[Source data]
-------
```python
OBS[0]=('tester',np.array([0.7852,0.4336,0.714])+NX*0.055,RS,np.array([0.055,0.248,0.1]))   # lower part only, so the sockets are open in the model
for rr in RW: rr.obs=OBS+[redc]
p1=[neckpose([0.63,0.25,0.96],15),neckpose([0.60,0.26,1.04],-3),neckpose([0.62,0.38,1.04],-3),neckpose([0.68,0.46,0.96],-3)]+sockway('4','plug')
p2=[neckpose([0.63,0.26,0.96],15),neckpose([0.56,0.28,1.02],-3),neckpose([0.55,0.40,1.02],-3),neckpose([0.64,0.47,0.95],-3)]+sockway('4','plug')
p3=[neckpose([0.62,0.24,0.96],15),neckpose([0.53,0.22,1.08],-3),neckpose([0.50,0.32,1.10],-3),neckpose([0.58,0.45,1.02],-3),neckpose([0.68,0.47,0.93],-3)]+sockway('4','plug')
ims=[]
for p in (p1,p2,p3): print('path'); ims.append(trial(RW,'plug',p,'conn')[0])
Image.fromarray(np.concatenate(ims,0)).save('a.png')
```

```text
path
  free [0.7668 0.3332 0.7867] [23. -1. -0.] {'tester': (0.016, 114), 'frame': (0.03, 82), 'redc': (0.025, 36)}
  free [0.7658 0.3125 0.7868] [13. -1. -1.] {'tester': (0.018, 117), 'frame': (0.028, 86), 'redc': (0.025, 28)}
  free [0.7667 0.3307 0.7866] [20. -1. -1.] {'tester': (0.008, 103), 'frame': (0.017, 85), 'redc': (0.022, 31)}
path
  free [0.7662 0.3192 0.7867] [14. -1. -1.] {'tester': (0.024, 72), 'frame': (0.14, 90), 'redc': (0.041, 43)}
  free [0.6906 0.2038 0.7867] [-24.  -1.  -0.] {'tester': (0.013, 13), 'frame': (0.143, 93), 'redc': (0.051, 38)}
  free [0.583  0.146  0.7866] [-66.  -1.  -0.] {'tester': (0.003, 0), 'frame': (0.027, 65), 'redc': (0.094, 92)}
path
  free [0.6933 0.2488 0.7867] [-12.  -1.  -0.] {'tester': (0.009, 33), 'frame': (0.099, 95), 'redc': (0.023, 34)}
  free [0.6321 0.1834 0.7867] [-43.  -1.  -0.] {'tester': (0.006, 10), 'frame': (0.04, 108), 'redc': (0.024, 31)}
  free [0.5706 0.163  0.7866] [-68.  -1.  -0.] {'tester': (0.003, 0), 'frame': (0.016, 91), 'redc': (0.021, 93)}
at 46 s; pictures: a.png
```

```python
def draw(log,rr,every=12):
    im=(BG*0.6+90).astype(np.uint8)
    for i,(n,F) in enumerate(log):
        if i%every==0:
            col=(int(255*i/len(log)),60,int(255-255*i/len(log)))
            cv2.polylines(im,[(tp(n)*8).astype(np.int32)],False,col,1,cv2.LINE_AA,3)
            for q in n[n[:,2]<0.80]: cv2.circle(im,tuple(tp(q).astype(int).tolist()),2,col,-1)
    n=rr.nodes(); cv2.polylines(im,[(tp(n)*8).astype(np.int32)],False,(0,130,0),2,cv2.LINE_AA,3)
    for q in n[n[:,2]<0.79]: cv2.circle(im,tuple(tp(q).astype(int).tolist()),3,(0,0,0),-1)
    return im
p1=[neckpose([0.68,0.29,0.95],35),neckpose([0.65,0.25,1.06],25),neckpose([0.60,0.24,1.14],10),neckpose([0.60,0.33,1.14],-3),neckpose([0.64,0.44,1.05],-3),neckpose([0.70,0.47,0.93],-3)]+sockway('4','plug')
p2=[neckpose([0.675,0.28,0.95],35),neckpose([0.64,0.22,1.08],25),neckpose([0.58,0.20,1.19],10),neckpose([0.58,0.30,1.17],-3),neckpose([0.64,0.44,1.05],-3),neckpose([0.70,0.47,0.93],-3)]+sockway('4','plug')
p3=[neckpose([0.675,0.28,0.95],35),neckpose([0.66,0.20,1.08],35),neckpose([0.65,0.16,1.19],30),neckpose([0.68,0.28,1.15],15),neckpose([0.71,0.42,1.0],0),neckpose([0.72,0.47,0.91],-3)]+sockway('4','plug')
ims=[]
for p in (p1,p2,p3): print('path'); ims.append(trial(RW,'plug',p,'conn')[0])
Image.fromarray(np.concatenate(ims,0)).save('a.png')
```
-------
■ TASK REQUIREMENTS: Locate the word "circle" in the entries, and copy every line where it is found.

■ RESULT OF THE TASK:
            for q in n[n[:,2]<0.80]: cv2.circle(im,tuple(tp(q).astype(int).tolist()),2,col,-1)
    for q in n[n[:,2]<0.79]: cv2.circle(im,tuple(tp(q).astype(int).tolist()),3,(0,0,0),-1)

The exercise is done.